In Colossians Remixed: Subverting the Empire, Sylvia Keesmaat and Brian Walsh describe the words of the Apostle Paul in Colossians 3:1-3 as an appeal to make a break with the Roman Empire.  “Secede from the unholy unions of power and money, genius and war, outer space and inner vacuity that distort your lives . . . Put to death the remaining vestiges of an imperial imagination and praxis that still have a grip on your lives.  Put all of this to death before it kills you” (page 160).

What would a break from the empire look like today?

Last week I participated in a discussion hosted by a church group that has been reading If Not Empire, What?  The meeting began with a round of responses to this question, “How do you resist the empire?”  Individuals spoke about using alternative energy sources, growing and preserving their own food, assisting the homeless recover a sense of dignity, remaining quiet while classmates in school said the pledge-of-allegiance, being part of a multi-ethnic congregation, engaging in multi-racial civic coalitions and resisting war taxes.

The responses were inspiring, thought-provoking and occasionally a bit faltering.  The faltering was due to uncertainty about whether these acts of witness reflected an anti-imperial stance or simply a positive, sustainable vision for living.

What do our acts of “resisting empire” communicate to our friends and neighbors?  Do they loosen even slightly the grip the empire has on us and on the world?

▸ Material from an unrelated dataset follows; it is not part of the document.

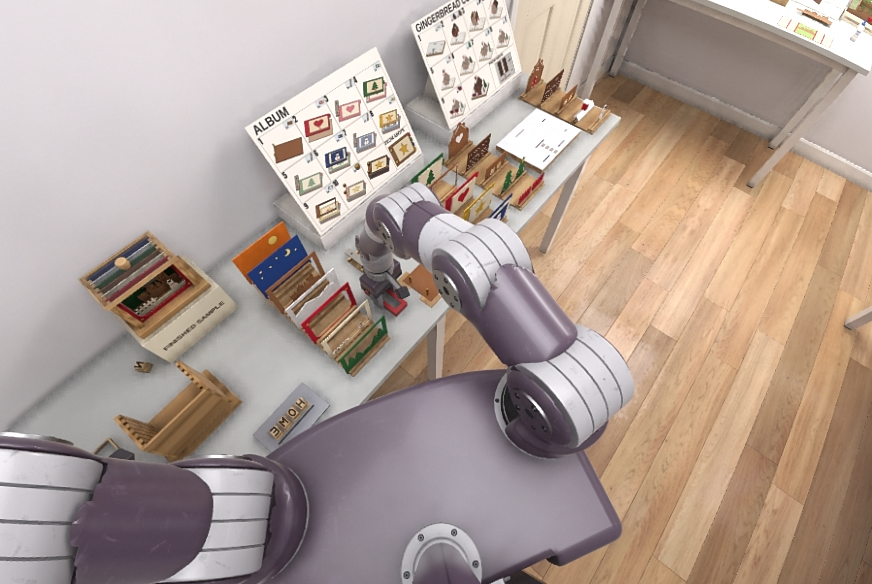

Those questions took me to Acts 15 and the pivotal decision early Jesus-followers made to include Gentiles in their assemblies without requiring full compliance with Jewish conversion rituals.  Their act of inclusion was conditioned on Gentile compliance with four prohibitions:  “abstain from what has been sacrificed to idols and from blood and from what is strangled and from fornication” (Acts 15:28-29).

Citing the work of Wes Howard-Brook (especially Come Out, My People!), John Stoner and I explain on pages 255-261 of our book that the four prohibited items marked involvement in the public rituals and celebrations of imperial society.  Paul made this clear in a subsequent letter to the assembly in Corinth forbidding participation in civic festivals and banquets where imperial ceremonies were front and center.  “I do not want you to be partners with demons.  You cannot drink the cup of the Lord and the cup of demons.  You cannot partake of the table of the Lord and the table of demons” (1 Cor. 10:20-21).

If early Jesus-followers had been asked how they resisted the empire, I expect they would have referred first to their absence from imperial celebrations.  Yes, they also would have spoken of their multi-ethnic assemblies, their practices of caring for one another and their solidarity with the poor.  But what made them notorious was a refusal to join the public gratitude for what everyone else described as the empire’s peace and security.

Today, Jesus-followers lack such a clear boundary marker.  We can assert Jesus is Lord without ever denying that the empire is our salvation, our peace and security.

I’m not sure what we should do about this.  Refusing to stand as the national anthem is played at a sports event strikes me as a bit churlish and lacking in clarity.

What do you think?  How should we let our friends and neighbors know that the empire is not worthy of praise and honor?  That it is instead “the power of darkness” (Col. 1:13), “doomed to perish” (1 Cor. 2:6), falsely proclaiming “peace and security” (1 Thess. 5:3), “a roaring lion . . . looking for someone to devour” (1 Peter 5:8)?